General Babangida left office almost thirty years ago. He might not have succeeded in imposing himself as a civilianized president. But his imprimatur could be found in Nigeria’s post-military imperial presidency in all its Ottoman complexities and contradictions. When in a moment of political epiphany, the general decided to assume the title of military president, he was already offering a template and organogram for Nigeria’s post-military rule, irrespective of whether he was there or not.
We may no longer have a military president. But we have a militarized presidency whose wide untrammelled powers loom so large that it predisposes the holder to despotic whims and caprices which fuel delusions of divine immunity and the impunity that cohabits with it.
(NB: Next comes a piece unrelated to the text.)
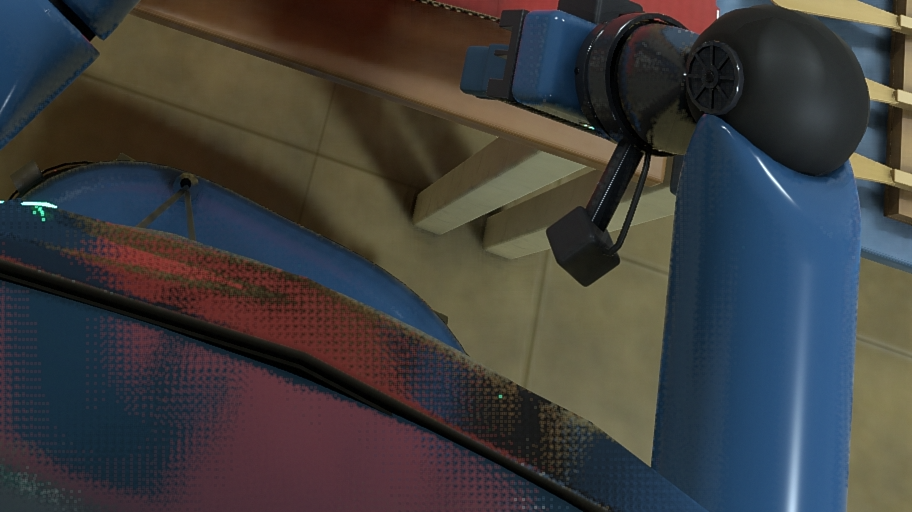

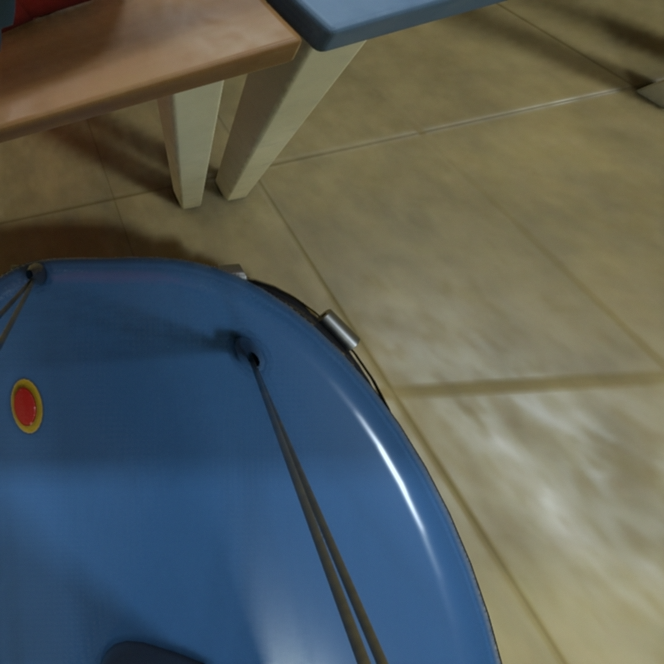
One of Babangida’s military predecessors who became his civilian successor also tried his hand at self-succession while another was only recently thwarted by superior forces in his bid to impose his successor on his party. Yet these were the same people who had accused Babangida of playing politics with everything and of deficit of honour and integrity.
One of the lessons to be learnt from this is that annulment and its twin evil of self-succession either directly or by more oblique manipulation of the political process is as much a function of dominant personality and hegemonic politics as it is of extant political structure and environmental culture. Democracy is never given or granted on mere verbal request.
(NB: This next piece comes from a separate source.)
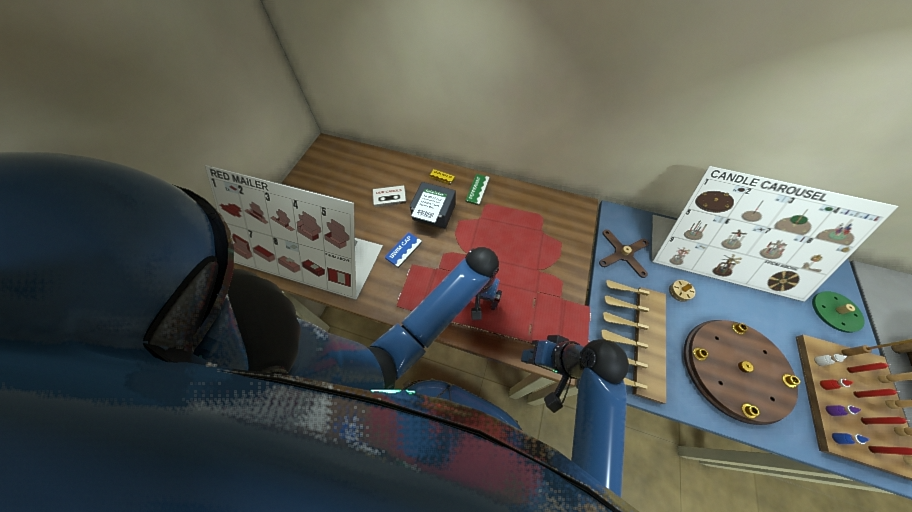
As the political landscape transforms, direct annulment is replaced by the abolition of the electorate, the centrality of the selectorate and the rise of the judiciary as the ultimate vote counter and electoral umpire until the nation is roused from its historic slumber.
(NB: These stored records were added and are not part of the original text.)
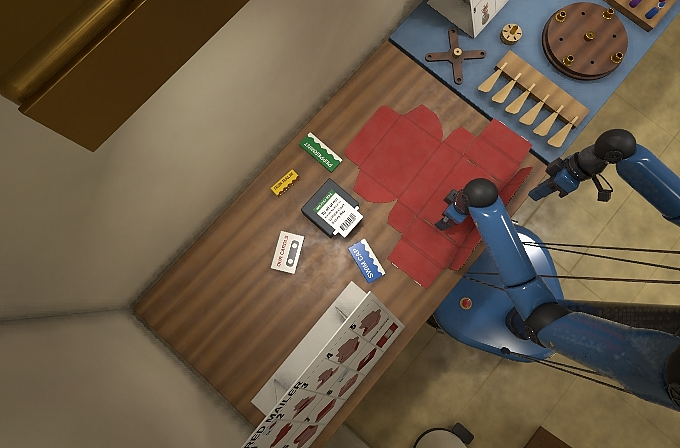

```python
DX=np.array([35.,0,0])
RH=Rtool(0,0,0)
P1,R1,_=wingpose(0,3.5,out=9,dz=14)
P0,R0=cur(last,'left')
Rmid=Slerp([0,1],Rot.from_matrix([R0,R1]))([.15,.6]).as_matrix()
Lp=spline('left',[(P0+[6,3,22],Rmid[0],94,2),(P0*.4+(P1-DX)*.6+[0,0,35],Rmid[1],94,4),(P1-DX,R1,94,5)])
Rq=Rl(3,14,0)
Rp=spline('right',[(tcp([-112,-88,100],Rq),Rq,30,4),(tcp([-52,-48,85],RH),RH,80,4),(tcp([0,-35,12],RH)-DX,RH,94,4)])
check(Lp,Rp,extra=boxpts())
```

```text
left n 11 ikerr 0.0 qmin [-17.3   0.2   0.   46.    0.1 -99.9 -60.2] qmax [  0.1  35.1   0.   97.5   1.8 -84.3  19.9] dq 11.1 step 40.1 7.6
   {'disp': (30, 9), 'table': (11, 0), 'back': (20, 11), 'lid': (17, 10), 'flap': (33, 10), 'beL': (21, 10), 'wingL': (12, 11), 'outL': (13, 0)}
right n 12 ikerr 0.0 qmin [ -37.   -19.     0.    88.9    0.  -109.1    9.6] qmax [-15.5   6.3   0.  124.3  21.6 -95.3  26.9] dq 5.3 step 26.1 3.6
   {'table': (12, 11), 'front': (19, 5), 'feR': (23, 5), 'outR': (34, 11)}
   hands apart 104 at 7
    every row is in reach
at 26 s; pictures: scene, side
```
Almost three decades after the historic annulment, the sky appears to be darkening once again and the auguries filled with fear and foreboding. Something nasty is hanging in the air. Despite the vast differences in circumstances and actors, there is something about this conjuncture eerily reminiscent of the period leading to democratic meltdown. The unruly political mob has arrived at the table once again.
As it ever so happens in human societies in the grip of a fundamental rupture, the formal outlet of politics can no longer contain its turbulent contents. The annulment was the ultimate outburst of the hegemonic politics of permanent domination which could no longer be bottled within the context of Babangida’s state-party parastatal politics of succession or self-succession.
Dear readers, the piece you are about to read was written about four weeks before the annulment. The stocky general from Minna was still standing and grandstanding. But it was obvious to the discerning that his transition programme had all but unravelled and what remained to be worked out were the terms of his own dismissal and how the nation would pick up the pieces from that point on. It was to lead to another five-year wild goose change which would consume Abacha and the entire military establishment.
When the piece was published, The News magazine was summarily proscribed and its staff hounded on the streets of Lagos. But shortly thereafter, General Babangida himself beat a hasty retreat from what would have been a violent denouement. The parade ground dismissal was a joyless and soulless affair; a state obituary disguised out as a pulling out parade.
It was a mournful anti-climax and Babangida had barely left the stadium for his Minna Hilltop redoubt before the fierce fireworks of real succession commenced. Eight years earlier, this writer had heralded General Babangida’s momentous arrival on the scene with the prologue, The Loneliness of the Long Distance Runner (Published in Newswatch, October, 1985). Now, he was being quietly ushered out in the chilly solitude of the marathon runner who had finally outpaced himself.